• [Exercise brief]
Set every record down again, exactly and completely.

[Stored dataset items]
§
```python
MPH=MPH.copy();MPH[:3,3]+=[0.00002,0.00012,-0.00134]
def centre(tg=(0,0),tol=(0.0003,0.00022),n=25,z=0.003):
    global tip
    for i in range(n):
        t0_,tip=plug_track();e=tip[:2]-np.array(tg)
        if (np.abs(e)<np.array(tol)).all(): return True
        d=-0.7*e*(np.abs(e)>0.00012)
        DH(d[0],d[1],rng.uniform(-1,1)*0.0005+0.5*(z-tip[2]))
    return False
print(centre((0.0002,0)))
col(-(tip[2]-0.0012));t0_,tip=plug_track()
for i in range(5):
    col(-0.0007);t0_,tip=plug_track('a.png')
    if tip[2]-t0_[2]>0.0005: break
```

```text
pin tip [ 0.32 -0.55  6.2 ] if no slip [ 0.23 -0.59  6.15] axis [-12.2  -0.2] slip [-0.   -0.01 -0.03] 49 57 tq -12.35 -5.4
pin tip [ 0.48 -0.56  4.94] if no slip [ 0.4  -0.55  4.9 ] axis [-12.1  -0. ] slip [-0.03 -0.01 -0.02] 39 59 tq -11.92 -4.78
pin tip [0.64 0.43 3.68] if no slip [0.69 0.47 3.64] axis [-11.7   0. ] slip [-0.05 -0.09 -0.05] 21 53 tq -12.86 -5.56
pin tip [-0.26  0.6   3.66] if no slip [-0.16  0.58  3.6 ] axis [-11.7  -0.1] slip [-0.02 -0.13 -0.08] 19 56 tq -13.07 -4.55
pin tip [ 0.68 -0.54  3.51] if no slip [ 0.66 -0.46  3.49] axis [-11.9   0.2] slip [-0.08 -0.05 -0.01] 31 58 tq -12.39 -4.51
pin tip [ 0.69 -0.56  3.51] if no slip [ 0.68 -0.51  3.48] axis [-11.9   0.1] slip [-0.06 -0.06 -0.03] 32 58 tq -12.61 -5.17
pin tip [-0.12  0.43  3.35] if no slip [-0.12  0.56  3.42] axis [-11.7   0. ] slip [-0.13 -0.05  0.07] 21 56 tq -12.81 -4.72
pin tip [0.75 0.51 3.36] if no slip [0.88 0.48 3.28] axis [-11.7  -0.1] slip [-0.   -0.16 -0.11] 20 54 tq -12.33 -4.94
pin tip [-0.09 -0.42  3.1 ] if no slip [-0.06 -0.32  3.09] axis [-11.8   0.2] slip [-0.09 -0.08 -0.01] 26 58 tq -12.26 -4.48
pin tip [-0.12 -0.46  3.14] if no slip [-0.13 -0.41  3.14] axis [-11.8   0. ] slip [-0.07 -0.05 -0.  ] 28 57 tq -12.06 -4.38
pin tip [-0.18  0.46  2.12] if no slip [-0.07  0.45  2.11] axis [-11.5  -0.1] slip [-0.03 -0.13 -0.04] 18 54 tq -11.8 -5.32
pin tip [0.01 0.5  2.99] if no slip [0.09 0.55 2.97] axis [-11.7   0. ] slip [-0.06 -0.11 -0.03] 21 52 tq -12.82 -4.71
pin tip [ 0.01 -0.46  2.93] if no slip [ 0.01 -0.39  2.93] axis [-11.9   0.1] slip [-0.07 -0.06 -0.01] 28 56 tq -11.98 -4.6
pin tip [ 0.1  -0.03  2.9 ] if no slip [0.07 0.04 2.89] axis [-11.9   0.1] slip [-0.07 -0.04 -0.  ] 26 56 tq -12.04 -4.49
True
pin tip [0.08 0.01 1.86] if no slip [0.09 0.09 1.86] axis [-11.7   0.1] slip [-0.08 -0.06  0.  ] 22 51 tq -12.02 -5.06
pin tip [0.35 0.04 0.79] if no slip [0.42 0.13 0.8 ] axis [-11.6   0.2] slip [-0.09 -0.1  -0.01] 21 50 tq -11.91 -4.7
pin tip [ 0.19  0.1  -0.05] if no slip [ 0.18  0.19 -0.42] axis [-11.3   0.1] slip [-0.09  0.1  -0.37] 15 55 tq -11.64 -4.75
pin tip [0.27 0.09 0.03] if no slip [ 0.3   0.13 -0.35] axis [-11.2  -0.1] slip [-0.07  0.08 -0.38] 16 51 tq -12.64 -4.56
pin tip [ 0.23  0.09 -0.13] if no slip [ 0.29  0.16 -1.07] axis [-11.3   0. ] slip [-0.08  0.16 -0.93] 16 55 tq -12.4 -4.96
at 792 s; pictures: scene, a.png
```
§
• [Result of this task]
```python
MPH=MPH.copy();MPH[:3,3]+=[0.00002,0.00012,-0.00134]
def centre(tg=(0,0),tol=(0.0003,0.00022),n=25,z=0.003):
    global tip
    for i in range(n):
        t0_,tip=plug_track();e=tip[:2]-np.array(tg)
        if (np.abs(e)<np.array(tol)).all(): return True
        d=-0.7*e*(np.abs(e)>0.00012)
        DH(d[0],d[1],rng.uniform(-1,1)*0.0005+0.5*(z-tip[2]))
    return False
print(centre((0.0002,0)))
col(-(tip[2]-0.0012));t0_,tip=plug_track()
for i in range(5):
    col(-0.0007);t0_,tip=plug_track('a.png')
    if tip[2]-t0_[2]>0.0005: break
```

```text
pin tip [ 0.32 -0.55  6.2 ] if no slip [ 0.23 -0.59  6.15] axis [-12.2  -0.2] slip [-0.   -0.01 -0.03] 49 57 tq -12.35 -5.4
pin tip [ 0.48 -0.56  4.94] if no slip [ 0.4  -0.55  4.9 ] axis [-12.1  -0. ] slip [-0.03 -0.01 -0.02] 39 59 tq -11.92 -4.78
pin tip [0.64 0.43 3.68] if no slip [0.69 0.47 3.64] axis [-11.7   0. ] slip [-0.05 -0.09 -0.05] 21 53 tq -12.86 -5.56
pin tip [-0.26  0.6   3.66] if no slip [-0.16  0.58  3.6 ] axis [-11.7  -0.1] slip [-0.02 -0.13 -0.08] 19 56 tq -13.07 -4.55
pin tip [ 0.68 -0.54  3.51] if no slip [ 0.66 -0.46  3.49] axis [-11.9   0.2] slip [-0.08 -0.05 -0.01] 31 58 tq -12.39 -4.51
pin tip [ 0.69 -0.56  3.51] if no slip [ 0.68 -0.51  3.48] axis [-11.9   0.1] slip [-0.06 -0.06 -0.03] 32 58 tq -12.61 -5.17
pin tip [-0.12  0.43  3.35] if no slip [-0.12  0.56  3.42] axis [-11.7   0. ] slip [-0.13 -0.05  0.07] 21 56 tq -12.81 -4.72
pin tip [0.75 0.51 3.36] if no slip [0.88 0.48 3.28] axis [-11.7  -0.1] slip [-0.   -0.16 -0.11] 20 54 tq -12.33 -4.94
pin tip [-0.09 -0.42  3.1 ] if no slip [-0.06 -0.32  3.09] axis [-11.8   0.2] slip [-0.09 -0.08 -0.01] 26 58 tq -12.26 -4.48
pin tip [-0.12 -0.46  3.14] if no slip [-0.13 -0.41  3.14] axis [-11.8   0. ] slip [-0.07 -0.05 -0.  ] 28 57 tq -12.06 -4.38
pin tip [-0.18  0.46  2.12] if no slip [-0.07  0.45  2.11] axis [-11.5  -0.1] slip [-0.03 -0.13 -0.04] 18 54 tq -11.8 -5.32
pin tip [0.01 0.5  2.99] if no slip [0.09 0.55 2.97] axis [-11.7   0. ] slip [-0.06 -0.11 -0.03] 21 52 tq -12.82 -4.71
pin tip [ 0.01 -0.46  2.93] if no slip [ 0.01 -0.39  2.93] axis [-11.9   0.1] slip [-0.07 -0.06 -0.01] 28 56 tq -11.98 -4.6
pin tip [ 0.1  -0.03  2.9 ] if no slip [0.07 0.04 2.89] axis [-11.9   0.1] slip [-0.07 -0.04 -0.  ] 26 56 tq -12.04 -4.49
True
pin tip [0.08 0.01 1.86] if no slip [0.09 0.09 1.86] axis [-11.7   0.1] slip [-0.08 -0.06  0.  ] 22 51 tq -12.02 -5.06
pin tip [0.35 0.04 0.79] if no slip [0.42 0.13 0.8 ] axis [-11.6   0.2] slip [-0.09 -0.1  -0.01] 21 50 tq -11.91 -4.7
pin tip [ 0.19  0.1  -0.05] if no slip [ 0.18  0.19 -0.42] axis [-11.3   0.1] slip [-0.09  0.1  -0.37] 15 55 tq -11.64 -4.75
pin tip [0.27 0.09 0.03] if no slip [ 0.3   0.13 -0.35] axis [-11.2  -0.1] slip [-0.07  0.08 -0.38] 16 51 tq -12.64 -4.56
pin tip [ 0.23  0.09 -0.13] if no slip [ 0.29  0.16 -1.07] axis [-11.3   0. ] slip [-0.08  0.16 -0.93] 16 55 tq -12.4 -4.96
at 792 s; pictures: scene, a.png
```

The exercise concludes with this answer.